Tanya Jindal, Senior, Clinical Research Coordinator, University of California, San Francisco, highlights and expands upon the findings of the UNITE study relative to biomarkers of response to sacituzumab govitecan and enfortumab vedotin for patients with advanced urothelial carcinoma.
Can you describe the UNITE study? What was the design, what types of patients were included, and how did you recently assess biomarkers of response associated with different ADCs?
Tanya Jindal: UNITE is a retrospective, multi-institutional study that examines patients with advanced urothelial carcinoma treated with targeted agents, such as enfortumab vedotin and sacituzumab govitecan. The main objective of the study is to analyze real-world outcomes. Unlike clinical trials, which often exclude certain patients based on specific criteria like variant histology, poor performance status, or aggressive disease, UNITE aims to include a broader range of patients to assess their actual treatment outcomes. The study involves 16 US sites, providing comprehensive data for our analyses.
Previously, we have focused on outcomes with EV and studied biomarkers associated with treatment outcomes. However, our current analysis and future investigations will explore various aspects beyond biomarkers to address existing knowledge gaps. This study allows us to conduct different analyses and examine multiple angles to gain a more comprehensive understanding of the disease and its treatments.
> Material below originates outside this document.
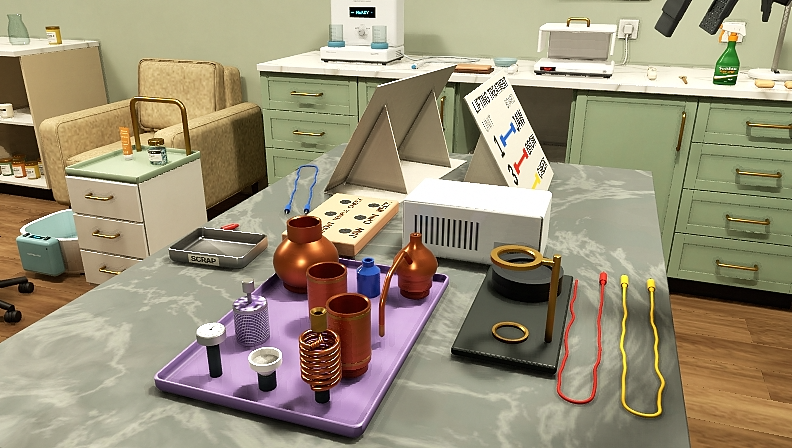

Why was it determined that defining outcomes and biomarkers of response to these therapies was worth studying?
Tanya Jindal: Before 2016, chemotherapy was the only available treatment for advanced urothelial carcinoma. However, since then, several options have emerged, including immunotherapy, EV, SG, and targeted therapies like erdafitinib. With this expanding therapeutic landscape, the challenge lies in deciding which treatment to offer first to patients.
Given the poor prognosis of patients diagnosed with advanced or metastatic urothelial carcinoma, it is crucial to select the most effective therapy as early as possible. Biomarkers play a vital role in this decision-making process, as they can help us prioritize treatments that are most likely to benefit the patient. Having tools to aid in treatment selection is essential as the therapeutic options continue to grow. Our goal is to provide the best possible therapy to these patients and improve their outcomes.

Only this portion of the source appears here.